The idea of a UFO investigation means nothing if people can't contact you. And if the UFO sighting is "in progress", you want to view it yourself and possibly identify it or document the rare occurrence with videotape, etc. It is not necessary to have a dedicated line used strictly for UFO reports. But, if you do not, make sure you have "call waiting". I call it "call bothering", but it comes in handy. The phone near a note pad or pad of "message slips" is perfect, but another useful tool is the cordless phone. With that you can be outside actually looking for the locally-reported UFO and talking to the witness, other spotters in your group, or the control tower, etc.

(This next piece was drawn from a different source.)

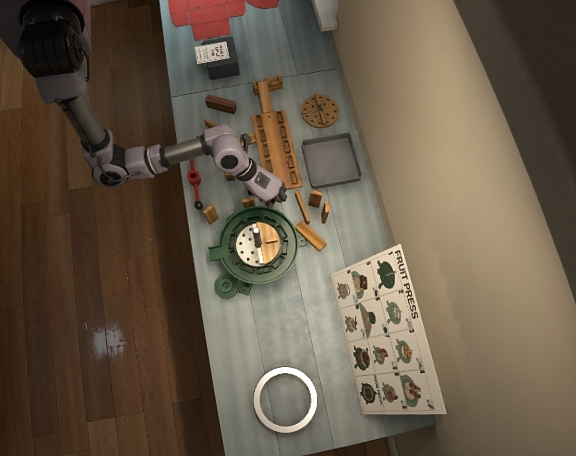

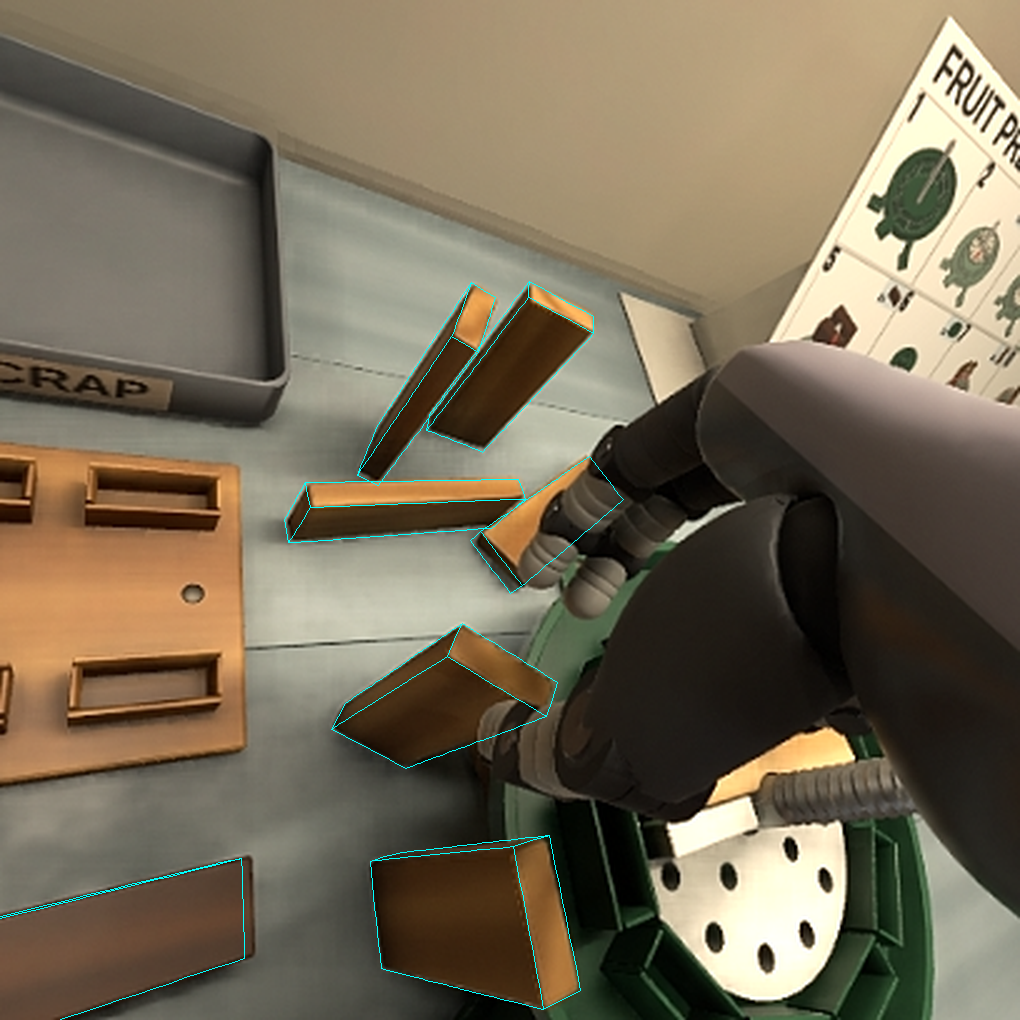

A tip for FIs and SSDs is to put out a periodic status report to dispatchers (local police, sheriff, state police) and airport tower controllers, and selected news media. Keep your local group up-to-date and constantly reminded of your telephone number and presence. An initial visit in-person is a good idea. Dress appropriate. Don't wear sunglasses or try to look like the CIA! If the newspaper does an article on your efforts, that could suffice. However, if you are good at PR, go for it! If you are in a good state group with a state newsletter being printed periodically, you're in luck. All you have to do is copy the newsletter, add a slip sheet with your information and phone number, and mail out. Caution: If your state newsletter is inappropriate or too radical, make up your own. If you look like a kook, or belong to a group of kooks, law enforcement will have nothing to do with you. Keep your theories to yourself. Remember, you are a serious researcher and you are searching for the truth, no matter what that turns out to be. It's called science. Dispatchers generally don't want to handle UFO reports. If they know you are in place and your phone number is handy, you can bet that they will hand off the report to you, unless they are ardent skeptics. Even then they want to appear to the public as concerned and will probably have the witness call you. Finally, you might make up a card (business or 3x5 or larger) to place under their desk glass or put on the bulletin board.

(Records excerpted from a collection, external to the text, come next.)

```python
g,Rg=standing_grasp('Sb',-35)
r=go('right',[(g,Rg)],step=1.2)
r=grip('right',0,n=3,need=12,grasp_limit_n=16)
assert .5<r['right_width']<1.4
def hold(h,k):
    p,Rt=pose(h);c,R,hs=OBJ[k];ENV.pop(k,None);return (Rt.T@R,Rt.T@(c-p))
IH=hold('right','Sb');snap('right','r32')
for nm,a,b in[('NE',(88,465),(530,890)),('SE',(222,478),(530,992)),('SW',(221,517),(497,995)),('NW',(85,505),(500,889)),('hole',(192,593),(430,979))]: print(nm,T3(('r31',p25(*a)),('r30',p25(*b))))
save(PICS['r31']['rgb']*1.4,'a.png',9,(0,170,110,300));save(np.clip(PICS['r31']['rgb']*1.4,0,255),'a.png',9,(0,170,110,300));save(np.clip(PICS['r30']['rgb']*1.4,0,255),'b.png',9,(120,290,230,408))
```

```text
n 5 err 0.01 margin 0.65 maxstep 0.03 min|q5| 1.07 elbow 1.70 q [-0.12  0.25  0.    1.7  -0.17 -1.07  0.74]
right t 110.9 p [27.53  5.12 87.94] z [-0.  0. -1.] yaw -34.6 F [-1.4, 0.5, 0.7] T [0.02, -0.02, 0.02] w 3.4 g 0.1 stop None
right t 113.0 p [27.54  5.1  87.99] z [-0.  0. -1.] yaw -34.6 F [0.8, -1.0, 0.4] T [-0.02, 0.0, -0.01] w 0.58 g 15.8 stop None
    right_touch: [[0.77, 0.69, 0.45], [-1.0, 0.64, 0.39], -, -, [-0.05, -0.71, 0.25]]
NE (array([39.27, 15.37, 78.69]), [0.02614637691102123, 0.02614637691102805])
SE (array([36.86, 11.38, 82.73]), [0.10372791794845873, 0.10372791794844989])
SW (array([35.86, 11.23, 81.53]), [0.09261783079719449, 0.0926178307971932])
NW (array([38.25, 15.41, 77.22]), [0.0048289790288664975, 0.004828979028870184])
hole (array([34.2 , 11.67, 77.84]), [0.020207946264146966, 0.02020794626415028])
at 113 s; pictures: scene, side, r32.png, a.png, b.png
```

To become familiar with things in the sky, especially at night, you should spend time out on SKYWATCH. These are group learning sessions. And having "spotters" distributed around the county you live in can come in handy, too, if someone reports a UFO in your area. Telephone "patches" are very useful, but must be used with caution. Radio Shack units turn the cassette recorder on and off by simply picking up the phone, great for outdoors use. Other useful items include a strobelight or spotlight, CB radio or cellular phone, bionic ear, etc. One of the most important tools I have saved until last. The camcorder is a valuable piece of equipment in more ways than one. It's better than a movie camera and has sound. If you have one, make sure it is charged, loaded with tape, and ready to go at all times.

Being prepared is the most important aspect of being a serious investigator. Most investigations will be routine and somewhat boring. If you must travel to investigate an incident, make sure you are prepared. A later return to complete an extra form may not be in your schedule. And witnesses might decide one session with you is all they want.

Here are a few other suggestions:
1) Use your ID card, but don't abuse it. Laminate it and have it clipped on your pocket or
     lapel. That way you don't have to make an issue of it.
2) FITs should be accompanied by a trained FI if at all possible.
3) If the witness is a child under 16 or a woman, one of the investigating personnel should be
    a woman.
4) If you obtain anything from the witness other than a signed report form, leave a receipt.
5) Don't discuss your theories. Get your work done, be courteous, and get out. If they ask
    questions or want information, tell them you will send some information. There are fact
    sheets and you have your newsletter.
6) One of the most important things you need to know is to let the witnesses tell what they
    saw and how it all started, in their own words and without interruption. If you interrogate
    the witnesses from a questionnaire only, the story you will get will be out-of-sequence and
    may be lacking a lot of important details. Answering a battery of "Joe Friday" questions is
    not only distracting, it is unprofessional.
7) Finally, when investigating a "sight and sound type UFO" report, be sure to look around
     for an intermittent or continuous conventional sound source nearby. Witnesses may be in
     unfamiliar territory when they have a sighting, and the sound they associate with it may
     have a local and conventional explanation. A normal or even noisy (meaning needing
     maintenance) air conditioner, or blower on a grain dryer, or unfamiliar animal sound, may
     become associated with the sighting. And this sighting could be a genuine anomaly or
     a misidentification of a common object, but you must not assume the sound and the
     sighting event are related.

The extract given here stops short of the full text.